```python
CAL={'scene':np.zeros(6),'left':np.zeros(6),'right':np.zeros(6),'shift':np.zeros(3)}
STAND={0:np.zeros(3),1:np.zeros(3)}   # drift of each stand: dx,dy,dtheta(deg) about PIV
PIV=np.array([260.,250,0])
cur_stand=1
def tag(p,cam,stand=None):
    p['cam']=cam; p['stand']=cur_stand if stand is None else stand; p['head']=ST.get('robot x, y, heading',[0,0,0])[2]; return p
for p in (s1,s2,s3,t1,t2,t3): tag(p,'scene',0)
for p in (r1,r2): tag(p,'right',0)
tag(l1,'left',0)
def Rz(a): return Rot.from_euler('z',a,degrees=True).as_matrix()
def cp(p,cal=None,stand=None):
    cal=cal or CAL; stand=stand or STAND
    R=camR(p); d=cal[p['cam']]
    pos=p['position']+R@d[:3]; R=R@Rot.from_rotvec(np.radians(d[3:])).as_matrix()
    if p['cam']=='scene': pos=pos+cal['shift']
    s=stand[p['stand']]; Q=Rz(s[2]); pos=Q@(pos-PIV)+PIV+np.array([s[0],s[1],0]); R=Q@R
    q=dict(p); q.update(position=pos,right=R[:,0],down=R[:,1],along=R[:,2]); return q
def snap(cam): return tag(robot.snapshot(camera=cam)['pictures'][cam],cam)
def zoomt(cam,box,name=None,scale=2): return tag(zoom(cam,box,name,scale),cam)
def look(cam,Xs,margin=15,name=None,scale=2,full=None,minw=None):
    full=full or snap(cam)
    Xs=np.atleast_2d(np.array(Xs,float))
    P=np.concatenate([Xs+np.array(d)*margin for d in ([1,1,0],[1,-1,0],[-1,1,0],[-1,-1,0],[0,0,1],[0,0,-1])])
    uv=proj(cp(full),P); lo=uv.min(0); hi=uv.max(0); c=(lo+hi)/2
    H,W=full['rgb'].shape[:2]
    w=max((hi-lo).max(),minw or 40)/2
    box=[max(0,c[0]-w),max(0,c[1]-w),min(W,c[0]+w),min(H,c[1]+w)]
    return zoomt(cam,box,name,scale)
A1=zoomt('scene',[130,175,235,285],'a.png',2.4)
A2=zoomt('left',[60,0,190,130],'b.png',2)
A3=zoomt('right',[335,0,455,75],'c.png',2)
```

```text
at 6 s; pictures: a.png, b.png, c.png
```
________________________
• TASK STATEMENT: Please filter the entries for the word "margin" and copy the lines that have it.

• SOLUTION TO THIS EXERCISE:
def look(cam,Xs,margin=15,name=None,scale=2,full=None,minw=None):
    P=np.concatenate([Xs+np.array(d)*margin for d in ([1,1,0],[1,-1,0],[-1,1,0],[-1,-1,0],[0,0,1],[0,0,-1])])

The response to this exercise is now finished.